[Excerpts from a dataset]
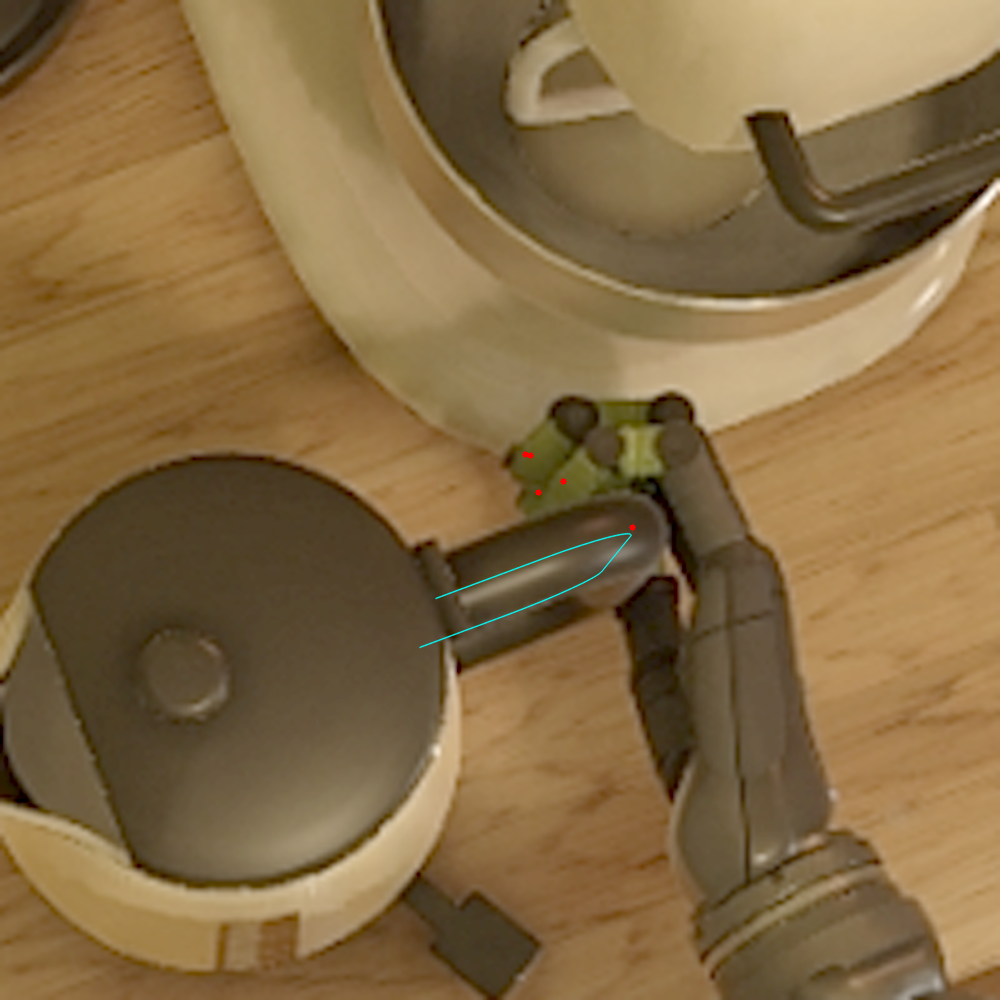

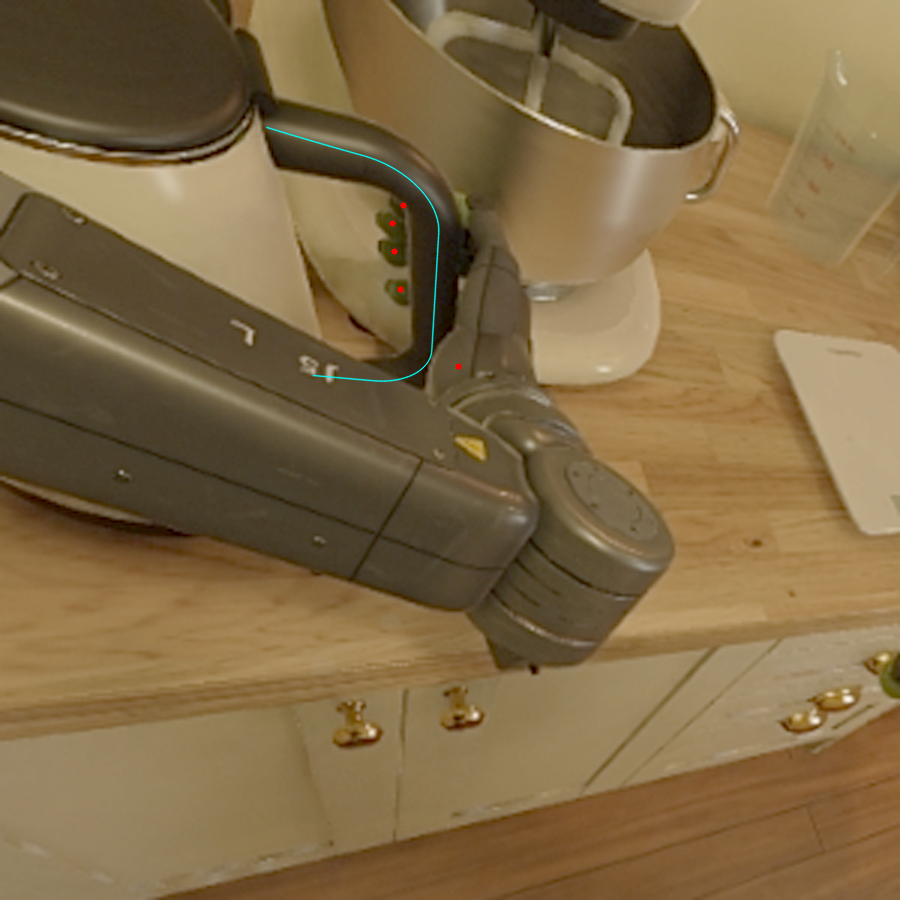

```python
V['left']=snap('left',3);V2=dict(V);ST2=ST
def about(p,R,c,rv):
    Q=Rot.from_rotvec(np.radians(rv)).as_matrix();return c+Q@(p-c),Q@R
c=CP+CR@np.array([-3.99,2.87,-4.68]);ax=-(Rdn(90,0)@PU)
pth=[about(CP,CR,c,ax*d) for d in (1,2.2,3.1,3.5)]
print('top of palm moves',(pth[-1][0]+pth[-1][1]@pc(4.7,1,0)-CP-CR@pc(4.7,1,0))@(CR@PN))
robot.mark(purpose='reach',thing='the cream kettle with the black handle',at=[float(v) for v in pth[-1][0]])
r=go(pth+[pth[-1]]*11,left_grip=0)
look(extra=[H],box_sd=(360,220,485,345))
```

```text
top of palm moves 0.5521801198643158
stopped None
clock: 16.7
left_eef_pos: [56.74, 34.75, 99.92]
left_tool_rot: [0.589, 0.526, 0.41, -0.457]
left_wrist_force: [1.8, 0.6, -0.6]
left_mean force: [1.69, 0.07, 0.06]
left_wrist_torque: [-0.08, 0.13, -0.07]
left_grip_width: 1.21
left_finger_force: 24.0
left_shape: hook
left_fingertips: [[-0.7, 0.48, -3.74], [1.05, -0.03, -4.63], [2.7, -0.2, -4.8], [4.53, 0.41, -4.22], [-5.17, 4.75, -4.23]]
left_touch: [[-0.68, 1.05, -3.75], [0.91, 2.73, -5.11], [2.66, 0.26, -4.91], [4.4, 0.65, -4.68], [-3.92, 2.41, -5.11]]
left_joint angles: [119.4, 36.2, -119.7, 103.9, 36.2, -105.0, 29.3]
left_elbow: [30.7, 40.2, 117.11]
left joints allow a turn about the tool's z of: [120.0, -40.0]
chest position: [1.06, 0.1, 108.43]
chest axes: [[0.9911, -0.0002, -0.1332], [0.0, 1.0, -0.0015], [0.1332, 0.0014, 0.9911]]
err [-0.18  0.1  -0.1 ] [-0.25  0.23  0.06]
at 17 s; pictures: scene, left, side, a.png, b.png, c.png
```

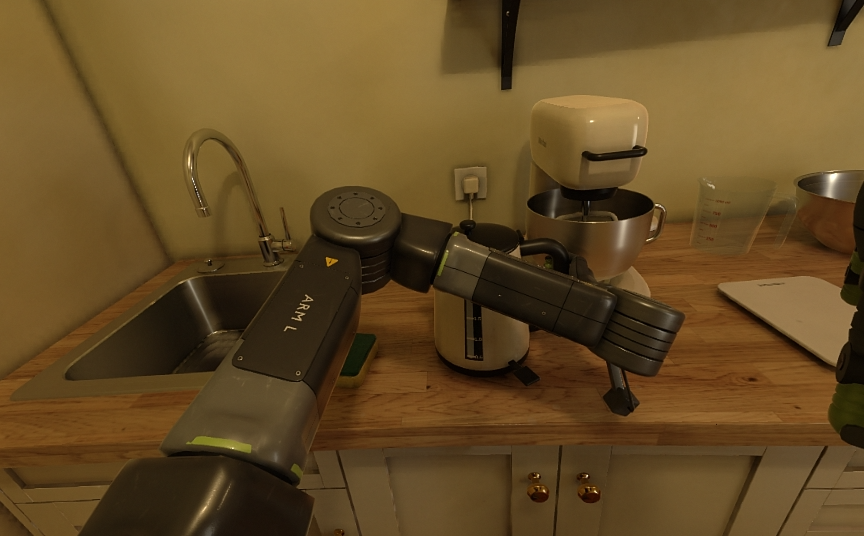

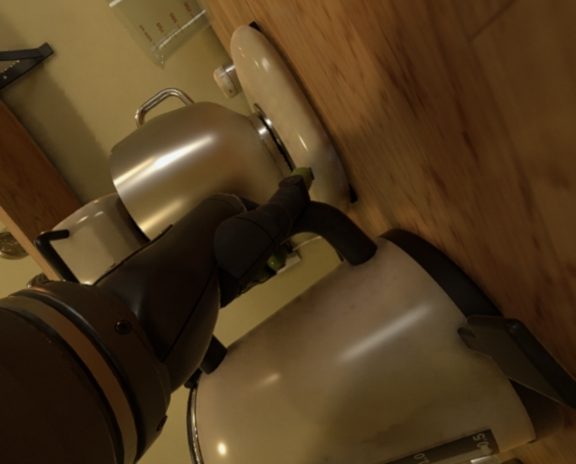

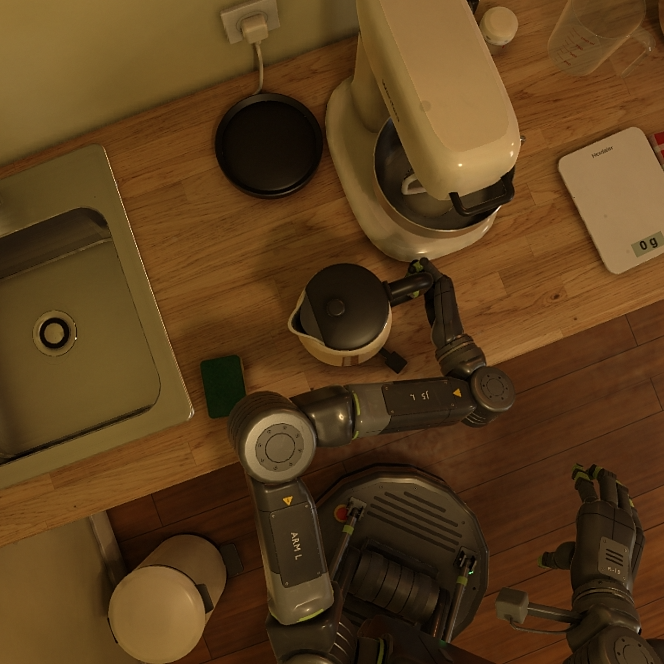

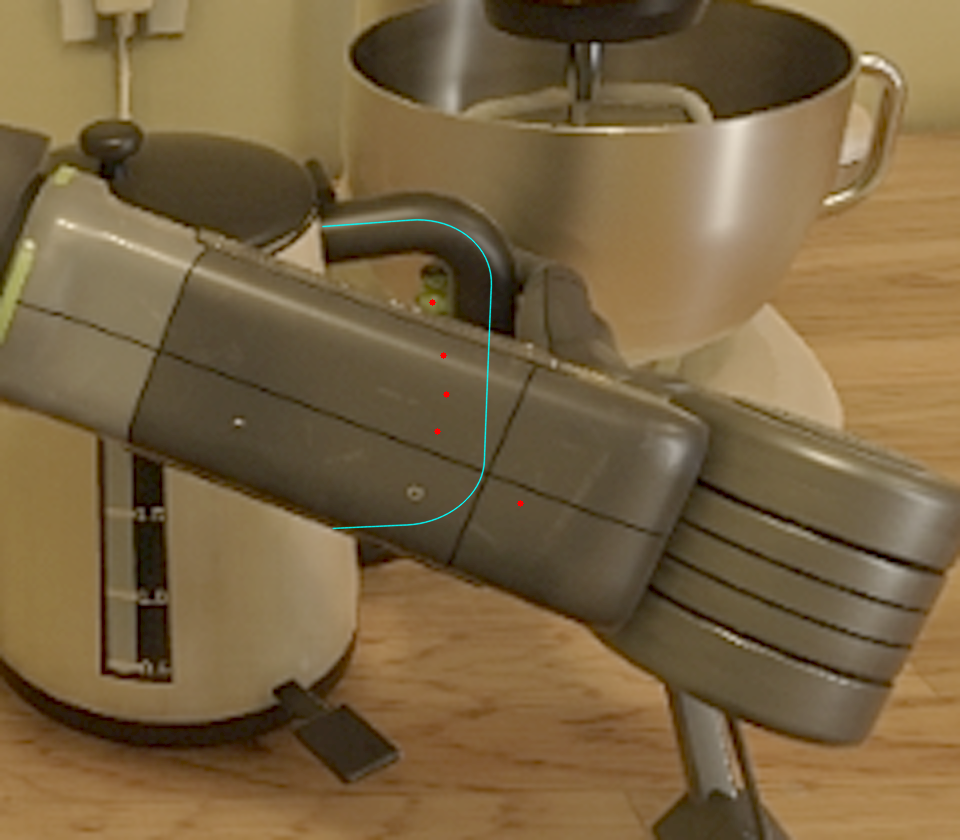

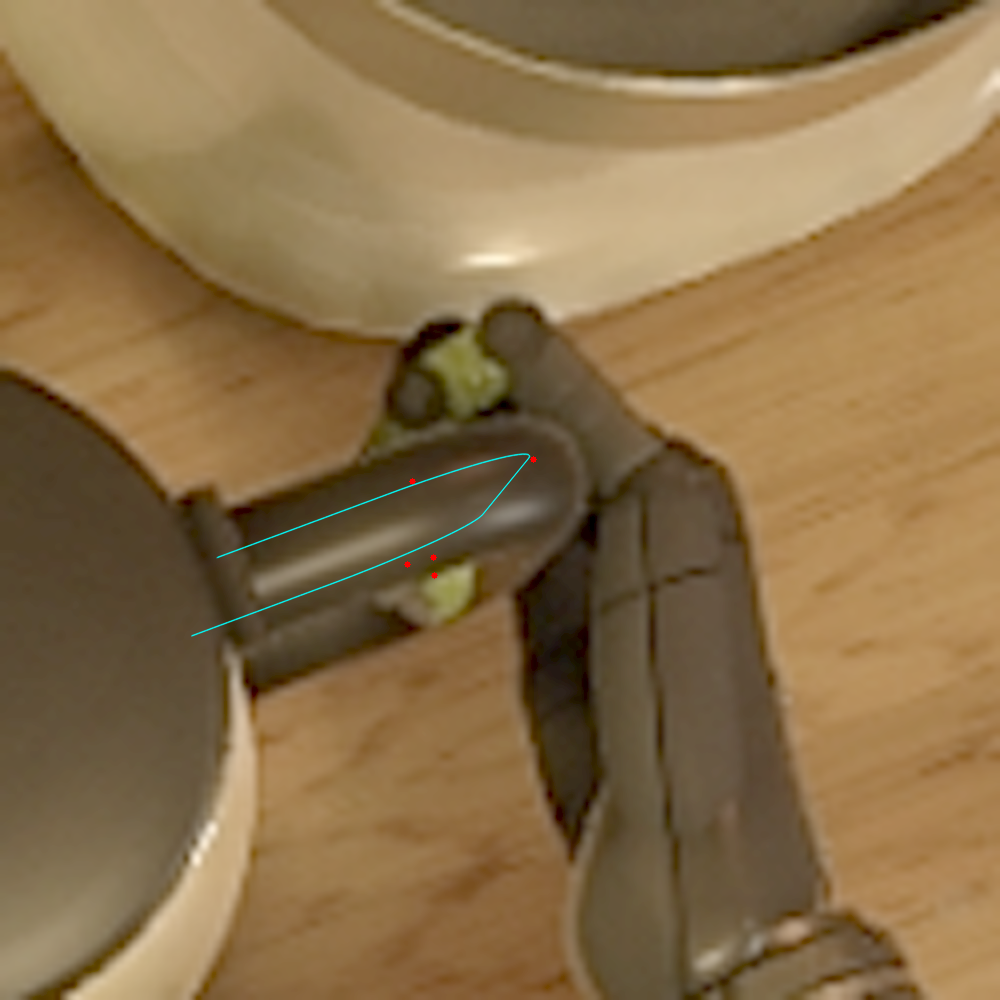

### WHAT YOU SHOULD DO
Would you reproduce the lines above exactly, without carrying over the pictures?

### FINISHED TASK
```python
V['left']=snap('left',3);V2=dict(V);ST2=ST
def about(p,R,c,rv):
    Q=Rot.from_rotvec(np.radians(rv)).as_matrix();return c+Q@(p-c),Q@R
c=CP+CR@np.array([-3.99,2.87,-4.68]);ax=-(Rdn(90,0)@PU)
pth=[about(CP,CR,c,ax*d) for d in (1,2.2,3.1,3.5)]
print('top of palm moves',(pth[-1][0]+pth[-1][1]@pc(4.7,1,0)-CP-CR@pc(4.7,1,0))@(CR@PN))
robot.mark(purpose='reach',thing='the cream kettle with the black handle',at=[float(v) for v in pth[-1][0]])
r=go(pth+[pth[-1]]*11,left_grip=0)
look(extra=[H],box_sd=(360,220,485,345))
```

```text
top of palm moves 0.5521801198643158
stopped None
clock: 16.7
left_eef_pos: [56.74, 34.75, 99.92]
left_tool_rot: [0.589, 0.526, 0.41, -0.457]
left_wrist_force: [1.8, 0.6, -0.6]
left_mean force: [1.69, 0.07, 0.06]
left_wrist_torque: [-0.08, 0.13, -0.07]
left_grip_width: 1.21
left_finger_force: 24.0
left_shape: hook
left_fingertips: [[-0.7, 0.48, -3.74], [1.05, -0.03, -4.63], [2.7, -0.2, -4.8], [4.53, 0.41, -4.22], [-5.17, 4.75, -4.23]]
left_touch: [[-0.68, 1.05, -3.75], [0.91, 2.73, -5.11], [2.66, 0.26, -4.91], [4.4, 0.65, -4.68], [-3.92, 2.41, -5.11]]
left_joint angles: [119.4, 36.2, -119.7, 103.9, 36.2, -105.0, 29.3]
left_elbow: [30.7, 40.2, 117.11]
left joints allow a turn about the tool's z of: [120.0, -40.0]
chest position: [1.06, 0.1, 108.43]
chest axes: [[0.9911, -0.0002, -0.1332], [0.0, 1.0, -0.0015], [0.1332, 0.0014, 0.9911]]
err [-0.18  0.1  -0.1 ] [-0.25  0.23  0.06]
at 17 s; pictures: scene, left, side, a.png, b.png, c.png
```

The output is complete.